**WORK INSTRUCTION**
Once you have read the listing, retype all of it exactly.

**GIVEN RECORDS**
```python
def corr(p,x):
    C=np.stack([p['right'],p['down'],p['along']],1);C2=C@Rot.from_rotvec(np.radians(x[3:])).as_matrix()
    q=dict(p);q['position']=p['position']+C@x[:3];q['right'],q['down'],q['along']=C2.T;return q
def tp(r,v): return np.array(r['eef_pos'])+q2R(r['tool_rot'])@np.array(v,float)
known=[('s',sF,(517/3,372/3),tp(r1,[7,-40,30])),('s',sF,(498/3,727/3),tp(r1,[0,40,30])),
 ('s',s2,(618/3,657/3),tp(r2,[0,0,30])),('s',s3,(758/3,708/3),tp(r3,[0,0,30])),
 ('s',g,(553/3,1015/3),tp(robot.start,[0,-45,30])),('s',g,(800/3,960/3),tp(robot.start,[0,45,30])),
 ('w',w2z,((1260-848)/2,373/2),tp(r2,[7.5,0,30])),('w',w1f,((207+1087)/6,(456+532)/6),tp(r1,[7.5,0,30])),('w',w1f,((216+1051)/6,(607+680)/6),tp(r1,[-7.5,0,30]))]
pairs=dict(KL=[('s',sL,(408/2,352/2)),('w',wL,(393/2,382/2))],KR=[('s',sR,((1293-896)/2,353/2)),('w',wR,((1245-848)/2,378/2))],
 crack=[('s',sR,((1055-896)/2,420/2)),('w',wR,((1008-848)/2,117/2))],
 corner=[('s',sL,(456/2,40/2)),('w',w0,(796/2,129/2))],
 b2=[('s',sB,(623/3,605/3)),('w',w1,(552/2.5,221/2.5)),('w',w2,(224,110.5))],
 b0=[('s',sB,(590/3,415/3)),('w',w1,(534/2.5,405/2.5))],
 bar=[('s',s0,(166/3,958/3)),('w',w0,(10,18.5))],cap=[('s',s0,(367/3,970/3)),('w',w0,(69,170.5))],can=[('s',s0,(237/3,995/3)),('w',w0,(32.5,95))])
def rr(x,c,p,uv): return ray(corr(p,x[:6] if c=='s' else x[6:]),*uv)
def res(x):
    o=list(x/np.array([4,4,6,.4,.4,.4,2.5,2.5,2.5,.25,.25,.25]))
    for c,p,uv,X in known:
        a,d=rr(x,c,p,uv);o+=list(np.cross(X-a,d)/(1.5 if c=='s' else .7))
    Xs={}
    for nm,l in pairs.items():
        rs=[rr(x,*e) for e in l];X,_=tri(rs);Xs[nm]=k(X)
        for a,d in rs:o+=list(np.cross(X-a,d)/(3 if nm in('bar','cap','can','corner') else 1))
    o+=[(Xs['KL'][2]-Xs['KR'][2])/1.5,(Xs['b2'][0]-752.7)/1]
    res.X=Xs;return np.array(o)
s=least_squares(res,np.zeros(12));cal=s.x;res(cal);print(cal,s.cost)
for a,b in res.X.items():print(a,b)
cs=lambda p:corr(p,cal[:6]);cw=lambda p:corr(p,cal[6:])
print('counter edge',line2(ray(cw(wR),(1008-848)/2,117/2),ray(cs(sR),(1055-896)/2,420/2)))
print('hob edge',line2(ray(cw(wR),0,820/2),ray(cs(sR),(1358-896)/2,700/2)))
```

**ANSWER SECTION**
```python
def corr(p,x):
    C=np.stack([p['right'],p['down'],p['along']],1);C2=C@Rot.from_rotvec(np.radians(x[3:])).as_matrix()
    q=dict(p);q['position']=p['position']+C@x[:3];q['right'],q['down'],q['along']=C2.T;return q
def tp(r,v): return np.array(r['eef_pos'])+q2R(r['tool_rot'])@np.array(v,float)
known=[('s',sF,(517/3,372/3),tp(r1,[7,-40,30])),('s',sF,(498/3,727/3),tp(r1,[0,40,30])),
 ('s',s2,(618/3,657/3),tp(r2,[0,0,30])),('s',s3,(758/3,708/3),tp(r3,[0,0,30])),
 ('s',g,(553/3,1015/3),tp(robot.start,[0,-45,30])),('s',g,(800/3,960/3),tp(robot.start,[0,45,30])),
 ('w',w2z,((1260-848)/2,373/2),tp(r2,[7.5,0,30])),('w',w1f,((207+1087)/6,(456+532)/6),tp(r1,[7.5,0,30])),('w',w1f,((216+1051)/6,(607+680)/6),tp(r1,[-7.5,0,30]))]
pairs=dict(KL=[('s',sL,(408/2,352/2)),('w',wL,(393/2,382/2))],KR=[('s',sR,((1293-896)/2,353/2)),('w',wR,((1245-848)/2,378/2))],
 crack=[('s',sR,((1055-896)/2,420/2)),('w',wR,((1008-848)/2,117/2))],
 corner=[('s',sL,(456/2,40/2)),('w',w0,(796/2,129/2))],
 b2=[('s',sB,(623/3,605/3)),('w',w1,(552/2.5,221/2.5)),('w',w2,(224,110.5))],
 b0=[('s',sB,(590/3,415/3)),('w',w1,(534/2.5,405/2.5))],
 bar=[('s',s0,(166/3,958/3)),('w',w0,(10,18.5))],cap=[('s',s0,(367/3,970/3)),('w',w0,(69,170.5))],can=[('s',s0,(237/3,995/3)),('w',w0,(32.5,95))])
def rr(x,c,p,uv): return ray(corr(p,x[:6] if c=='s' else x[6:]),*uv)
def res(x):
    o=list(x/np.array([4,4,6,.4,.4,.4,2.5,2.5,2.5,.25,.25,.25]))
    for c,p,uv,X in known:
        a,d=rr(x,c,p,uv);o+=list(np.cross(X-a,d)/(1.5 if c=='s' else .7))
    Xs={}
    for nm,l in pairs.items():
        rs=[rr(x,*e) for e in l];X,_=tri(rs);Xs[nm]=k(X)
        for a,d in rs:o+=list(np.cross(X-a,d)/(3 if nm in('bar','cap','can','corner') else 1))
    o+=[(Xs['KL'][2]-Xs['KR'][2])/1.5,(Xs['b2'][0]-752.7)/1]
    res.X=Xs;return np.array(o)
s=least_squares(res,np.zeros(12));cal=s.x;res(cal);print(cal,s.cost)
for a,b in res.X.items():print(a,b)
cs=lambda p:corr(p,cal[:6]);cw=lambda p:corr(p,cal[6:])
print('counter edge',line2(ray(cw(wR),(1008-848)/2,117/2),ray(cs(sR),(1055-896)/2,420/2)))
print('hob edge',line2(ray(cw(wR),0,820/2),ray(cs(sR),(1358-896)/2,700/2)))
```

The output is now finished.